None of these were deliberate. It's just the normal course of events in a world of Trademarks and legal entanglements. It is also why most of the other computer makers and drug producers pay big bucks to come up with weird sounding names that can't be related to any other product.
For some strange reason MAC Cosmetics, MACK Trucks, and BigMac, have not sued or been sued by Apple for trademark infringing name usage.
Now, if you want to talk about Apple's use of the name iPhone infringing CISCO's iPhone, you might have a case.

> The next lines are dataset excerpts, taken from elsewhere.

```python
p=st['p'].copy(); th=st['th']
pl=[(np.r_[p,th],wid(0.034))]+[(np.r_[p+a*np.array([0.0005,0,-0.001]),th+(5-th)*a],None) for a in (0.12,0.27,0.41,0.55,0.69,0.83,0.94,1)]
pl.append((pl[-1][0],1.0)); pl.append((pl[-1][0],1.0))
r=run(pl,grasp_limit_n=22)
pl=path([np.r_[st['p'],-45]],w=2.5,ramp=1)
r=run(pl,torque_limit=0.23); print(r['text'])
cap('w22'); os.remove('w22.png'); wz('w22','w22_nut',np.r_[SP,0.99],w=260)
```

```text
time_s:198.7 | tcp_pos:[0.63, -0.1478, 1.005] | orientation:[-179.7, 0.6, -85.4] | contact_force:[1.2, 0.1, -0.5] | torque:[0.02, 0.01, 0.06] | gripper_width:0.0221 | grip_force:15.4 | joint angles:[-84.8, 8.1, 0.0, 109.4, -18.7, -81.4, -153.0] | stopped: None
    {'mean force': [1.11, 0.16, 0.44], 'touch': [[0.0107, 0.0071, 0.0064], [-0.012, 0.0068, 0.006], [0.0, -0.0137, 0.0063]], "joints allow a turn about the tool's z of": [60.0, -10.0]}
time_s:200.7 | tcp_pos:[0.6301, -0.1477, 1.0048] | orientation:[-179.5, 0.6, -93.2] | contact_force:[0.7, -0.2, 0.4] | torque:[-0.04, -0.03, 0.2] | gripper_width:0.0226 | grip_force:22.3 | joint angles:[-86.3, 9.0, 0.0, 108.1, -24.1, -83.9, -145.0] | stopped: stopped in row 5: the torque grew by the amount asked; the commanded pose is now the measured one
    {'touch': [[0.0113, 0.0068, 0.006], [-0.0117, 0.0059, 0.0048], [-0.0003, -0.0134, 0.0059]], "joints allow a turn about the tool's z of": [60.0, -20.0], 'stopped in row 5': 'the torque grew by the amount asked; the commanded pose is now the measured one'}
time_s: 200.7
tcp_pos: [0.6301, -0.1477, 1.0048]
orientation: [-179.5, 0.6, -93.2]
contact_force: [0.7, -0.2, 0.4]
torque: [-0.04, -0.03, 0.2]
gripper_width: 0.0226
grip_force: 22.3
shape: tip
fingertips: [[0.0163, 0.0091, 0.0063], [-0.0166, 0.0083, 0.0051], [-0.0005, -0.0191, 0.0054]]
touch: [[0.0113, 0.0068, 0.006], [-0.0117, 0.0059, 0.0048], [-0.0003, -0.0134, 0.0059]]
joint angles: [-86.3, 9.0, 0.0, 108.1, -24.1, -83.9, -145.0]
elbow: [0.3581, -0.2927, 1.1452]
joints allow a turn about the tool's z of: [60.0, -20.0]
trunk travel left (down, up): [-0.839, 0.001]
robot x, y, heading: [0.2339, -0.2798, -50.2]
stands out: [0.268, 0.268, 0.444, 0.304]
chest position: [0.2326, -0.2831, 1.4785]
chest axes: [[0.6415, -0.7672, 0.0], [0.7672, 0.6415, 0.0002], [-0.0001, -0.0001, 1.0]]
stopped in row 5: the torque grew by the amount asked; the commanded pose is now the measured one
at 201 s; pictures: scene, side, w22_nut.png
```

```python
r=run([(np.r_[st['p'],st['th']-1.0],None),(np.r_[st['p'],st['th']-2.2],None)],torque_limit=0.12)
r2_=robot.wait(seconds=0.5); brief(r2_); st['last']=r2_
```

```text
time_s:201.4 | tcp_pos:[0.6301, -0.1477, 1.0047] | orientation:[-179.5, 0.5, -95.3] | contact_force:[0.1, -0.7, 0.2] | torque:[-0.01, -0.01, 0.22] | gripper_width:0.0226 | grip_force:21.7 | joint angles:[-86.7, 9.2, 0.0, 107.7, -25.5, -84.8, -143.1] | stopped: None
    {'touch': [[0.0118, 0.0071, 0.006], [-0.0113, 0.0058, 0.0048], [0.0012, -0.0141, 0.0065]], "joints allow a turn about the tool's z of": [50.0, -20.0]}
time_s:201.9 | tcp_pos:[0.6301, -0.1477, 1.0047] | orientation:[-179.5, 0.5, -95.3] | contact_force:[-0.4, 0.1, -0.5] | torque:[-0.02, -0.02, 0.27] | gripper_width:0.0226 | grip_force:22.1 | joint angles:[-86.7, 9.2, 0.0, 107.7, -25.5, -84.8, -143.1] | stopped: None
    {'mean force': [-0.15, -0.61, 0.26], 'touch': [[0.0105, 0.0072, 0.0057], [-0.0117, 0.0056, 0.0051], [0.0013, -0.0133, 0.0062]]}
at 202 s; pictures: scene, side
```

Thanks for the detailed response. Always eager to learn. I have nothing against Apple technology and design but I am highly skeptical of Apple's questionable business ethics, e.g. entering into music business against the settlement agreement with Apple Corps, Cisco's IPhone infringement you mentioned or the way IMac was advertised ("millions of colors" when it was capable of only 250K) or how owners whose Macbooks had faulty logic boards were treated.
As of McIntosh audio equipment, it was considered "doctors and lawyers stereo" since 1950s a and one of the better known American brands worldwide due to no-nonsense design and good value for money. Their core products were reasonably priced, 1/4 to 1/2 of 1984 Mac sticker price.
Consumer brand perception today is way different from what it was in 1982. Today, Apple brand is #6 on the list and giants from 1982 are nowhere in sight.